I'm learning German - I don't think I said. It's quite fun, although you never learn much at an evening class because there are lots of people of mixed ability and you can't ask the teacher important linguistic questions because it's not fair to expect non-linguists to know the answer to such things.
Anyway today, we learnt about currencies and big numbers, among other things. Germany obviously uses the euro as its currency, which is Euro in German. I checked, and it's not pluralised. Languages vary on what they do with the plural, so in Spanish you have 1 euro and 10 euros, but in Italian you have 1 euro and 10 euro, not 10 euri (which just looks weird). I think the most interesting thing about this is the difference between British English, which is spoken in a country where the euro isn't used and pluralises it (10 euros), and Irish English, which is spoken in a country where it is used (so it's a much more frequent word) and doesn't pluralise it (10 euro). I don't know what Northern Ireland does - I'm sure someone will tell me. I remember noticing it when an Irish friend-of-a-friend and thinking it was funny to hear an English speaker do what I'm used to hearing in other languages.

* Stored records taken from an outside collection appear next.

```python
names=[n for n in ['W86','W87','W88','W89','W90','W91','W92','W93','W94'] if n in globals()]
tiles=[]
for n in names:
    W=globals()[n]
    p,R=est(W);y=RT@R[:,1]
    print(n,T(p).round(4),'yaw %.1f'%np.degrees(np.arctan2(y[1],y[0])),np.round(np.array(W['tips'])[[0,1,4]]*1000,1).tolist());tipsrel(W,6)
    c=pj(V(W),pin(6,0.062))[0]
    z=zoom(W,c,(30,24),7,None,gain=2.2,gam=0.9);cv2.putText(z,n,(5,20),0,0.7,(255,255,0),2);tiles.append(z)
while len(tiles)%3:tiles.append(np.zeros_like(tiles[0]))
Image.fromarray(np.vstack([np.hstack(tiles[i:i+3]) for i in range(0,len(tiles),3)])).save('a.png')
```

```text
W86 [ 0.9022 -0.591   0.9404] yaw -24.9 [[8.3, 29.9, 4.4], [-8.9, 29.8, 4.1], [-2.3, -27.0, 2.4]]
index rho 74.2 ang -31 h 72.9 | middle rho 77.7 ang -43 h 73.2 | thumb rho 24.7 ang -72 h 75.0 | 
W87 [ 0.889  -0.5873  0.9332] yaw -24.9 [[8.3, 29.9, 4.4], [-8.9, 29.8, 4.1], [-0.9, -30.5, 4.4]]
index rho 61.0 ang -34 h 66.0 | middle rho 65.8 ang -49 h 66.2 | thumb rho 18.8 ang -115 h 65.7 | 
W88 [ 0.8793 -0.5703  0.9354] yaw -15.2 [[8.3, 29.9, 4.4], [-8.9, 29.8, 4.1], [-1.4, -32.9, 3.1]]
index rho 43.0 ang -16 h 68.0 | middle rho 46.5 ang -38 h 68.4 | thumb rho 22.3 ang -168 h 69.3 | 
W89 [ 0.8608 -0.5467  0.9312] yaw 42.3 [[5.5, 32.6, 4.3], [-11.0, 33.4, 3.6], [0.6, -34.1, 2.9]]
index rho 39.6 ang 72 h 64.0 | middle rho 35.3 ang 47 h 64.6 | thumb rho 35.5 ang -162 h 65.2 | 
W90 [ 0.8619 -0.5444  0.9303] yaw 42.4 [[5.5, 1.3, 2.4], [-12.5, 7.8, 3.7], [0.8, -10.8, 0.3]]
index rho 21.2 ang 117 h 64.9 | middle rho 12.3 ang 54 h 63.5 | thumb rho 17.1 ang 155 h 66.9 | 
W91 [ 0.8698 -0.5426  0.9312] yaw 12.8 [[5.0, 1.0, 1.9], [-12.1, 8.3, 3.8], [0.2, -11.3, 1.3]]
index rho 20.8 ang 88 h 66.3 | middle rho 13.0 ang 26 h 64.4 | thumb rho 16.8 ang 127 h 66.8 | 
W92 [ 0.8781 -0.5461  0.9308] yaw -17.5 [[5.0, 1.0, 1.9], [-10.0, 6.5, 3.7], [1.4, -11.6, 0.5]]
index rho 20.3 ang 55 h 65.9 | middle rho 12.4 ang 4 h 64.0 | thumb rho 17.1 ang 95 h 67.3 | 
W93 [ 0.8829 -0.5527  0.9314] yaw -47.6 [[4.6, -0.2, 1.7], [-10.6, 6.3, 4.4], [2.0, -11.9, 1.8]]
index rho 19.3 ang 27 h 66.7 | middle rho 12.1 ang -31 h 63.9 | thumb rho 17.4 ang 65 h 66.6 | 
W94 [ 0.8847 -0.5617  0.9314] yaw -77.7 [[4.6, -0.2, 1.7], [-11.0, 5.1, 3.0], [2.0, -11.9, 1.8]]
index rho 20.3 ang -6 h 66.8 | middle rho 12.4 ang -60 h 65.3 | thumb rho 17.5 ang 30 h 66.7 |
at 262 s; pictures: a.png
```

German doesn't pluralise it, as I say. Nevertheless, my teacher today definitely said '10 euros' at one point. A slip of the tongue, no doubt, or perhaps it is pluralised in some non-standard variety that she is not teaching us. But either way, it's interesting for a morphology reason. Steven Pinker published a book in 1999, too early to mention the pluralisation of euro because it had only just been introduced. But he did talk about German plural suffixes. -s is 'by far the least common' of the several possibilities (-e, -er, -en, -s, or nothing), but it is the Notpluralendung, or 'emergency plural' (p.222). It's the one you pick if the word is new, or doesn't normally pluralise. That's why it turns up on foreign words or names, and, in this case, on Euro.